De là à imaginer qu’il faudra se faire tester avant de prendre un café en terrasse? «Vu l’année qui vient de s’écouler, j’ai peu d’espoir dans un futur respect des droits des Français par le gouvernement», prévient Thibault Mercier. «Étant donné la culpabilisation et la peur qui ont été utilisées dans cette crise, il est possible que cette nouvelle restriction de nos libertés soit mise en place sans que les citoyens ne se révoltent.»

«Toute mesure est forcément attentatoire à nos libertés à partir du moment où elles sont restreintes. L’important est de comprendre pourquoi celles-ci sont restreintes: depuis un an, on crée une sorte de nouvel ordre moral sanitaire qui fait que la santé des plus vieux est devenue l’objectif à atteindre, quoi qu’il en coûte, au détriment de toutes les valeurs qui font notre société», fustige l’avocat.

Au niveau européen, le passeport vaccinal n’a en tout cas plus rien de chimérique depuis que la Commission européenne a officialisé la création d’un «certificat vert numérique» destiné à conditionner les déplacements au sein de l’UE. Le document devrait être opérationnel dès juin prochain. Reste à savoir si chaque État membre pourra également décider de son usage à l’intérieur de ses frontières, pour l’accès à certains lieux par exemple. «La France a encore la souveraineté de décider elle-même ce qu’il se passe sur son territoire en ce qui concerne ce pass sanitaire», répond Thibault Mercier. «Il faudrait une loi. Mais, surtout, il faudrait qu’il y ait un débat démocratique! C’est ce qui est demandé par les Français, d’ailleurs», ajoute notre interlocuteur.

​Nul ne connaît l’avis définitif des Français sur la création du pass sanitaire.

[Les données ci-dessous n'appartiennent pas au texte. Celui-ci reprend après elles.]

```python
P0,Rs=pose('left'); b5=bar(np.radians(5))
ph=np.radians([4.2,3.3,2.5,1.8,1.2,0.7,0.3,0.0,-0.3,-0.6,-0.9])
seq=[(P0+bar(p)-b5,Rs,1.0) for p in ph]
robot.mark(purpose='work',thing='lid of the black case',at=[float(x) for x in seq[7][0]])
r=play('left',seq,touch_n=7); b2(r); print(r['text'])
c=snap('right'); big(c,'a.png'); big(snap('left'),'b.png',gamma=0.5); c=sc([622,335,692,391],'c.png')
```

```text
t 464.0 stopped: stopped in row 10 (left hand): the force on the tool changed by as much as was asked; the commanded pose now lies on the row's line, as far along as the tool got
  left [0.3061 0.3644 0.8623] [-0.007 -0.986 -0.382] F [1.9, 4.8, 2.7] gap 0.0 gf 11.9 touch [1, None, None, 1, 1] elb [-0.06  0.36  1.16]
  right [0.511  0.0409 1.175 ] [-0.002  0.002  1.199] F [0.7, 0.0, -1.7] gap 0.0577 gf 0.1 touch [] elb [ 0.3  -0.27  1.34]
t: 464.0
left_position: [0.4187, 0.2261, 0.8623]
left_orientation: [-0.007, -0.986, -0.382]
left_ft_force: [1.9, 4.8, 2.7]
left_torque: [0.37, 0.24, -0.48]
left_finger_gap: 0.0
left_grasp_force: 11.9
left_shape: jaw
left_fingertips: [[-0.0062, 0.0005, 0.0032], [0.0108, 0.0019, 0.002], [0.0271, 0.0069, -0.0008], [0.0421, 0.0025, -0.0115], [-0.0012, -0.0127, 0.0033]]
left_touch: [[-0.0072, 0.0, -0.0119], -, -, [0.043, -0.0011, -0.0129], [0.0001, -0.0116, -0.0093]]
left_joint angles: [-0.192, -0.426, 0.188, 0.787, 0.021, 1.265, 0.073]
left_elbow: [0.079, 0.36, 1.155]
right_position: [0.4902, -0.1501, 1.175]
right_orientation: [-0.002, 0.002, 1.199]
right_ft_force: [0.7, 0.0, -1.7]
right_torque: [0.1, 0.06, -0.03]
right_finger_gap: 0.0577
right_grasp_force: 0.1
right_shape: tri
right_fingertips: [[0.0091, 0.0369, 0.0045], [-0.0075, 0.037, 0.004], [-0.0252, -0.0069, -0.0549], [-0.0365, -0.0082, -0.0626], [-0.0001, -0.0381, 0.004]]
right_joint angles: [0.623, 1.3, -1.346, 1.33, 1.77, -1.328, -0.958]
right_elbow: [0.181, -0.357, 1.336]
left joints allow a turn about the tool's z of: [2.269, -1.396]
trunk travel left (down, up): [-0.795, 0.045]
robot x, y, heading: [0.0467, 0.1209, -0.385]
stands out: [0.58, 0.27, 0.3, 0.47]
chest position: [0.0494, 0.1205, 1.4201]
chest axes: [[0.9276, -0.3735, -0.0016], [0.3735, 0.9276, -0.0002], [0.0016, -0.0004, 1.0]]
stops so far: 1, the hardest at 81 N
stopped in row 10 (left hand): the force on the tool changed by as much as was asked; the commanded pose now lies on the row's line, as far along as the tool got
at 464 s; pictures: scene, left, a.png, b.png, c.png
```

Une chose est sûre, la majorité présidentielle est elle-même fragmentée sur le sujet: une consultation interne menée la semaine dernière auprès des adhérents LREM révèle que seuls 50% des «marcheurs» sont favorables à la création d’un pass sanitaire pour les grands événements. Pis, seulement 30% d’entre eux approuvent son utilisation dans la vie de tous les jours.